Description: Department of Water Management, Delft University of Technology, Delft, the Netherlands. The ancient civilization in the Indus Valley civilization dispersed under extreme dry conditions; there are indications that the same holds for many other ancient societies. Even contemporary societies, such as the one in Murrumbidgee river basin in Australia, have started to witness a decline in overall population under increasing water scarcity. Hydroclimatic change may not be the sole predictor of the fate of contemporary societies in water scarce regions and many critics of such (perceived) hydroclimatic determinism have suggested that technological change may ameliorate the effects of increasing water scarcity and as such counter the effects of hydroclimatic changes. To study the role of technological change on the dynamics of coupled human-water systems, we develop a simple overlapping-generations model of endogenous technological and demographic change. We model technological change as an endogenous process that depends on factors such as the investments that are (endogenously) made in a society, the (endogenous) diversification of a society into skilled and unskilled workers, a society's patience in terms of its present consumption vs. future consumption, production technology and the (endogenous) interaction of all of these factors. In the model the population growth rate is programmed to decline once consumption per capita crosses a survival threshold. This means we do not treat technology as an exogenous random sequence of events, but instead assume that it results (endogenously) from societal actions.

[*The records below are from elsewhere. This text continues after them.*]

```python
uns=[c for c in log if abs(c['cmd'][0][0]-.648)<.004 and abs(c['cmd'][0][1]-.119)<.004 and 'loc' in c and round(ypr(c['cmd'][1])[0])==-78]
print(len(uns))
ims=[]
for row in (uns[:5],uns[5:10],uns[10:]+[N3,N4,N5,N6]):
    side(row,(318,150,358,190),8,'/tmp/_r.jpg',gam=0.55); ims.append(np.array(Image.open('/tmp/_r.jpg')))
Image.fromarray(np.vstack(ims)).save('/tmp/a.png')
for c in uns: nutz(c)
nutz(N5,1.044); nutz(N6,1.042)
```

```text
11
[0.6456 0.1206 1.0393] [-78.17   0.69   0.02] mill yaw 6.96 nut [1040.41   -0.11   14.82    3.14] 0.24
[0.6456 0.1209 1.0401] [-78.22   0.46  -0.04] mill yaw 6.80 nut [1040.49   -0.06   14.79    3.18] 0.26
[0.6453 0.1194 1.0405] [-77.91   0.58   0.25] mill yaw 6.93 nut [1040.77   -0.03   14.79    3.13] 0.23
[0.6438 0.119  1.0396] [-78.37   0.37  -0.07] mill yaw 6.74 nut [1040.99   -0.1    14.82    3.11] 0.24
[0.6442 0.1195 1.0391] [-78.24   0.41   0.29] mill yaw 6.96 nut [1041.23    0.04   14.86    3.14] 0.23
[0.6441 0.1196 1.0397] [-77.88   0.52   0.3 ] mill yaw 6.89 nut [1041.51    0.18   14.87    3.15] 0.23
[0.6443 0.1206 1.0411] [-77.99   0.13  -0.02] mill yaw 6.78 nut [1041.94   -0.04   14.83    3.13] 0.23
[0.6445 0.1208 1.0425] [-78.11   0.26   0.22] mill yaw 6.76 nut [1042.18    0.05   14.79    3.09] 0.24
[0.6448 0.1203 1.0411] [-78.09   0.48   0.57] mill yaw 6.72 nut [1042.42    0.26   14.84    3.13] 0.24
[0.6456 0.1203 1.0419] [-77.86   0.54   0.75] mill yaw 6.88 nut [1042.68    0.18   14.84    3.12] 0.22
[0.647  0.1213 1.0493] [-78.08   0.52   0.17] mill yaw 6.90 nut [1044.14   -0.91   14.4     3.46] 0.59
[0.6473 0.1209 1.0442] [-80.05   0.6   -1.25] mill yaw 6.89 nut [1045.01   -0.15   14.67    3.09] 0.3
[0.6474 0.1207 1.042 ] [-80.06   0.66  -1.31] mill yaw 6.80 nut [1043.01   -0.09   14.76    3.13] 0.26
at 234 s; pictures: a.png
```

The model demonstrates that technological change may indeed ameliorate the effects of increasing water scarcity but typically it does so only to a certain extent. It is possible that technological change may allow a society to escape the effect of increasing water scarcity, leading to a (super)-exponential rise in technology and population. However, such cases require the rate of success of investment in technological advancement to be high. In other more realistic cases of technological success, we find that endogenous technology change only helps to delay the peak of population size before it inevitably starts to decline. While the model is a rather simple model of societal development, it is shown to be capable of replicating patterns of technological and population changes. It is capable of replicating the pattern of declining consumption per capita in presence of growth in aggregate production. It is also capable of replicating an exponential population rise, even under increasing water scarcity. The results of the model suggest that societies that declined or are declining in the face of extreme water scarcity may have done so due to slower rate of success of investment in technological advancement. The model suggests that the population decline occurs after a prolonged decline in consumption per capita, which in turn is due to the joint effect of initially increasing population and increasing water scarcity. This is despite technological advancement and increase in aggregate production. We suggest that declining consumption per capita despite technological advancement and increase in aggregate production may serve as a useful predictor of upcoming decline in contemporary societies in water scarce basins.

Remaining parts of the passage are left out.